Disruption of the C-terminal helix by single amino acid deletion is directly responsible for impaired cholesterol efflux ability of apolipoprotein A-I Nichinan.

Apolipoprotein A-I (apoA-I) Nichinan, a naturally occurring variant with DeltaE235 in the C terminus, is associated with low plasma HDL levels. Here, we investigated the tertiary structure, lipid-binding properties, and ability to induce cellular cholesterol efflux of apoA-I Nichinan and its C-terminal peptide. Thermal and chemical denaturation experiments demonstrated that the DeltaE235 mutation decreased the protein stability compared with wild type (WT).
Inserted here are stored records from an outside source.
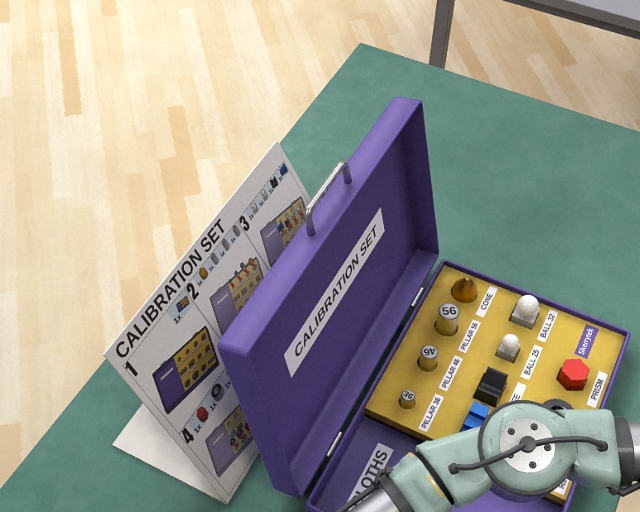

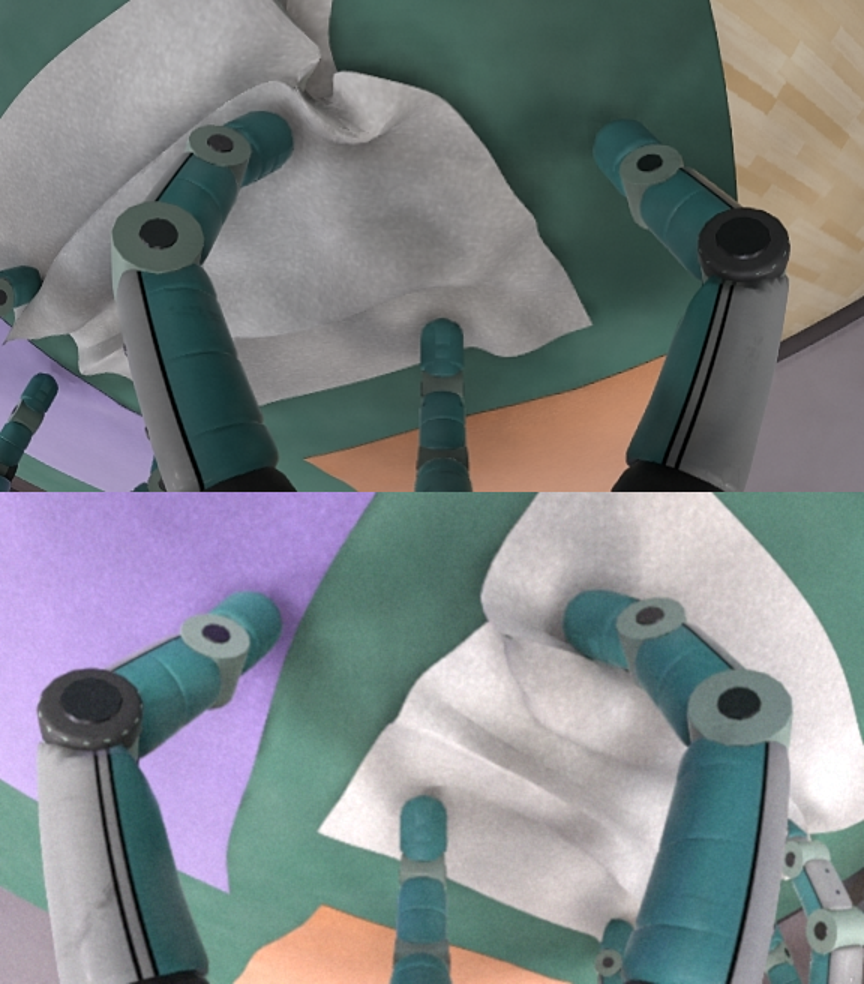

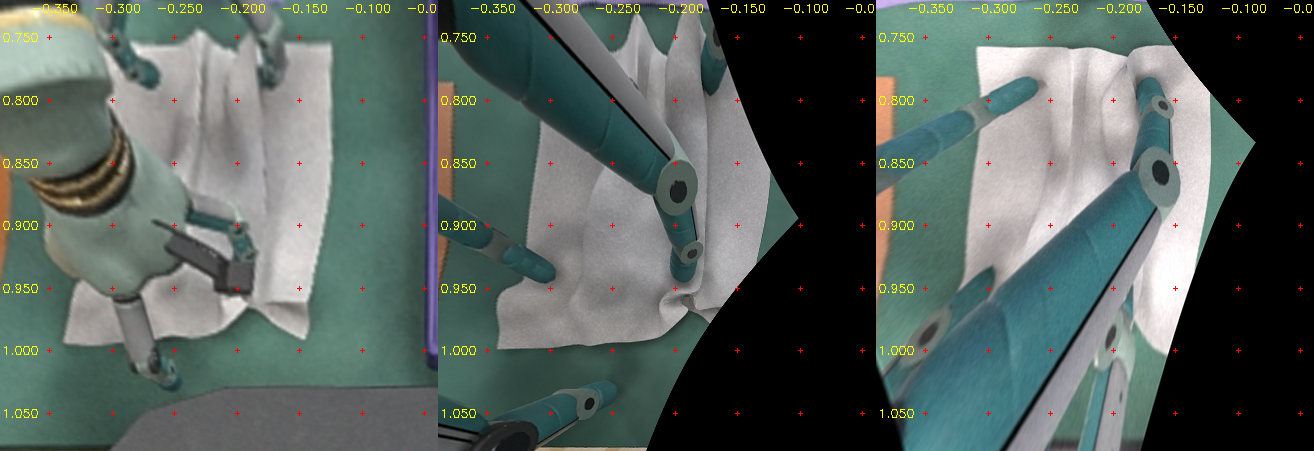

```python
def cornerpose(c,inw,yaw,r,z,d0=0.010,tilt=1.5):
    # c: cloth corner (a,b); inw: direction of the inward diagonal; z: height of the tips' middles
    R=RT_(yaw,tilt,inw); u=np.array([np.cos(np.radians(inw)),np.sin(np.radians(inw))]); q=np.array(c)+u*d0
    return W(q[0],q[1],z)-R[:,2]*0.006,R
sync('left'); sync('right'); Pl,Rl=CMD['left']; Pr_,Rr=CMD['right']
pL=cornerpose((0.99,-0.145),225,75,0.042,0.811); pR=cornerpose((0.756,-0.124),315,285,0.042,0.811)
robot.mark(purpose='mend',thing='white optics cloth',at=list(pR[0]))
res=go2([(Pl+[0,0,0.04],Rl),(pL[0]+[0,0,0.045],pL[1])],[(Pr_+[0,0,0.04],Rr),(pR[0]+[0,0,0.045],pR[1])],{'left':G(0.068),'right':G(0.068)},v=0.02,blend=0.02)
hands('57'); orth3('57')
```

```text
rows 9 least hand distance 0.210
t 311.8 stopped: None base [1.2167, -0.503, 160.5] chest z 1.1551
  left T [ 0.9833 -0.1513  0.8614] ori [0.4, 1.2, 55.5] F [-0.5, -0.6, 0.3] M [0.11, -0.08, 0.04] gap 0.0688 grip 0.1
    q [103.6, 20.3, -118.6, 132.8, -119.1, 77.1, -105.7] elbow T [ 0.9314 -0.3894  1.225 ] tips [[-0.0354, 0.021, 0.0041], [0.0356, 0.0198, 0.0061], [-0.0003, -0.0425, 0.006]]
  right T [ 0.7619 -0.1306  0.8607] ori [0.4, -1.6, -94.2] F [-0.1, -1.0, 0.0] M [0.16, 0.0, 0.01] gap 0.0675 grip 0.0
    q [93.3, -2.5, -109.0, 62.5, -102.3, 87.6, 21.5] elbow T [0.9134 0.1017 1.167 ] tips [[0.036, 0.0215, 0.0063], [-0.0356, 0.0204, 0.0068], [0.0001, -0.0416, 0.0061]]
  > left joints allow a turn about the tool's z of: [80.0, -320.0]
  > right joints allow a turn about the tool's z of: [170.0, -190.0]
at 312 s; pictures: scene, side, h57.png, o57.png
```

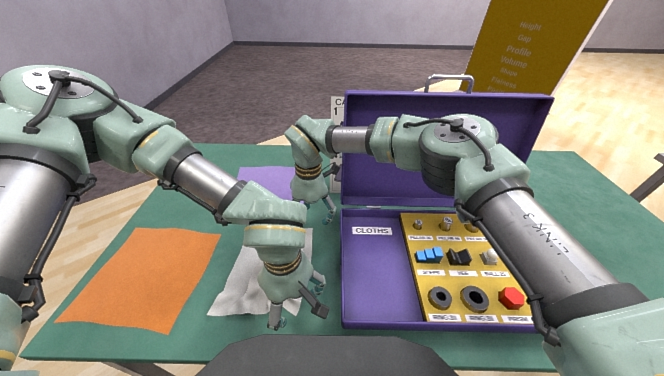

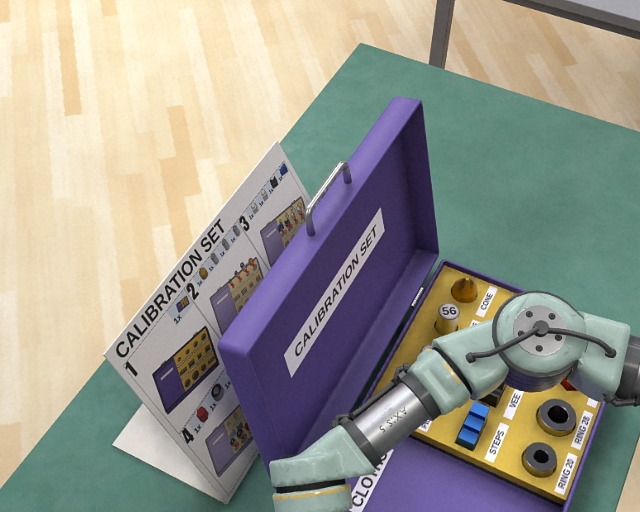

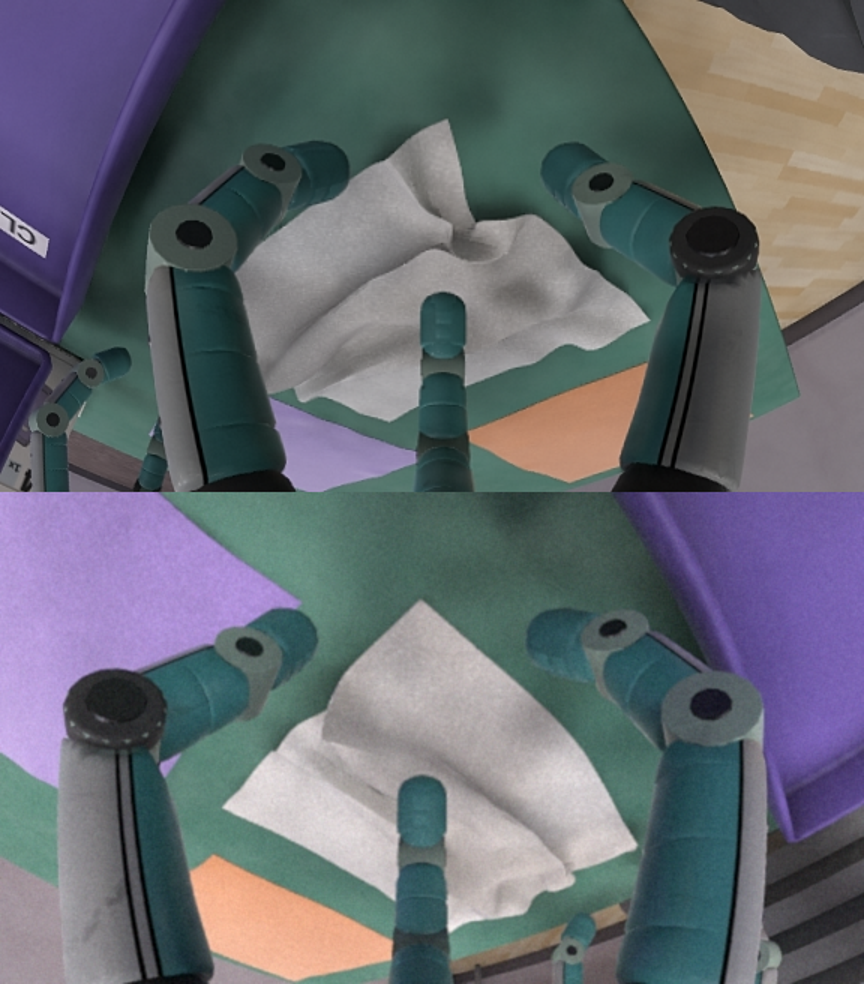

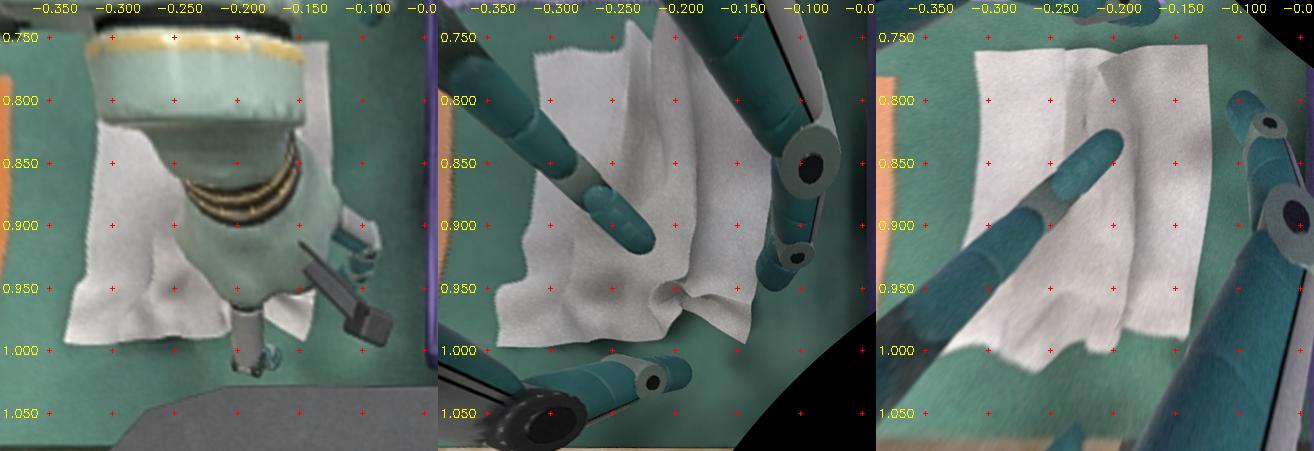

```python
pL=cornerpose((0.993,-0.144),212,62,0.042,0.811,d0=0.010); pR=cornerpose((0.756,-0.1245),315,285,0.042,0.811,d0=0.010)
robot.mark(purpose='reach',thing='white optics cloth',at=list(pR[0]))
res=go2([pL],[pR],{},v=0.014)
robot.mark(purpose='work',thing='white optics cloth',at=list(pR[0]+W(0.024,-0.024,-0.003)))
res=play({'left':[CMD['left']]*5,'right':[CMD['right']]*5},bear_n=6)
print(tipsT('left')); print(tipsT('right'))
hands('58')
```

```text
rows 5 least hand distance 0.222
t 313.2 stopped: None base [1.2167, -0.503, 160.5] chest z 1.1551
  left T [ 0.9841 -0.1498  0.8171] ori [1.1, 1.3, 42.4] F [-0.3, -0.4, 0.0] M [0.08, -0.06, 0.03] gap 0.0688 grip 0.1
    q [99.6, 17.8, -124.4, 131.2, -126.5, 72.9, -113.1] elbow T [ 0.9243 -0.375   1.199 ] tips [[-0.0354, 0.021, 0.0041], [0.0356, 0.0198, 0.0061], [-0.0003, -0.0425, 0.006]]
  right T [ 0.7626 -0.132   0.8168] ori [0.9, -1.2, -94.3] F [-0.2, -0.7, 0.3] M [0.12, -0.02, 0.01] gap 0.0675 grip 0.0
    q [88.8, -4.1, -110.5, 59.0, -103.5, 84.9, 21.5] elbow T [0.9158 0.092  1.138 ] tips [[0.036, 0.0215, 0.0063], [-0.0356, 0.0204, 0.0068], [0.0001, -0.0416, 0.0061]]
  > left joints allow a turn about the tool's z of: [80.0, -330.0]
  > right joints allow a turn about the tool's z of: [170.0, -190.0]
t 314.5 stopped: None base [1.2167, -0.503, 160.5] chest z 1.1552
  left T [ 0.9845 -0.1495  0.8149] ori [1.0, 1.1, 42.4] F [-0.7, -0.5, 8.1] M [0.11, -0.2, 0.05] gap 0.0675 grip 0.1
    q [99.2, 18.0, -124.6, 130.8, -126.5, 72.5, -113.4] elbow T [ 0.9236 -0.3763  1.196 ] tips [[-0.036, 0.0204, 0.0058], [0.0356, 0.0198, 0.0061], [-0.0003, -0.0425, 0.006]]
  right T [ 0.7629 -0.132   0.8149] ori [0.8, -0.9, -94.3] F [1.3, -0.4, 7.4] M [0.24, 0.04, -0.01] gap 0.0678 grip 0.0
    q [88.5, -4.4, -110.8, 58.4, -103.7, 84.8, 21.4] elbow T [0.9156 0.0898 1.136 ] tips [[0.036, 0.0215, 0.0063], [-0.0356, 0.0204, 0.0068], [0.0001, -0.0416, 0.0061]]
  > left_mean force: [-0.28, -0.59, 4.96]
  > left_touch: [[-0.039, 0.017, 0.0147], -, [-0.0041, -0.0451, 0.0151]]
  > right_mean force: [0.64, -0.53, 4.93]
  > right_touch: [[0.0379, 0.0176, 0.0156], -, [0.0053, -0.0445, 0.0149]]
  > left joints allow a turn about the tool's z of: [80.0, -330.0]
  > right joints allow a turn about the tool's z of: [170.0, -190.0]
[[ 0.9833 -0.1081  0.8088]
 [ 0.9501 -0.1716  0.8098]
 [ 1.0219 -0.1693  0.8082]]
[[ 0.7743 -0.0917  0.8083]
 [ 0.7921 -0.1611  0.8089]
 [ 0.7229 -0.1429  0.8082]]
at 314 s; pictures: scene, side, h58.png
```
ApoA-I Nichinan exhibited capabilities to bind to or solubilize lipid vesicles that are intermediate to that of WT and a L230P/L233P/Y236P variant in which the C-terminal alpha-helix folding is completely disrupted and forms relatively larger and unstable discoidal complexes, indicating that perturbation of the C-terminal alpha-helical structure by the DeltaE235 mutation leads to reduced lipid binding. Supporting this, apoA-I 209-241/DeltaE235 peptide showed significantly decreased ability to form alpha-helix both in the lipid-free and lipid-bound states, and reduced efficiency to solubilize vesicles. In addition, both apoA-I Nichinan and its C-terminal peptide exhibited reduced activity in ABCA1-mediated cellular cholesterol efflux. Thus, the disruption of the ability of the C-terminal region to form alpha-helix caused by the E235 deletion appears to be the important determinant of impaired lipid binding and cholesterol efflux ability and, consequently, the low plasma HDL levels of apoA-I Nichinan probands.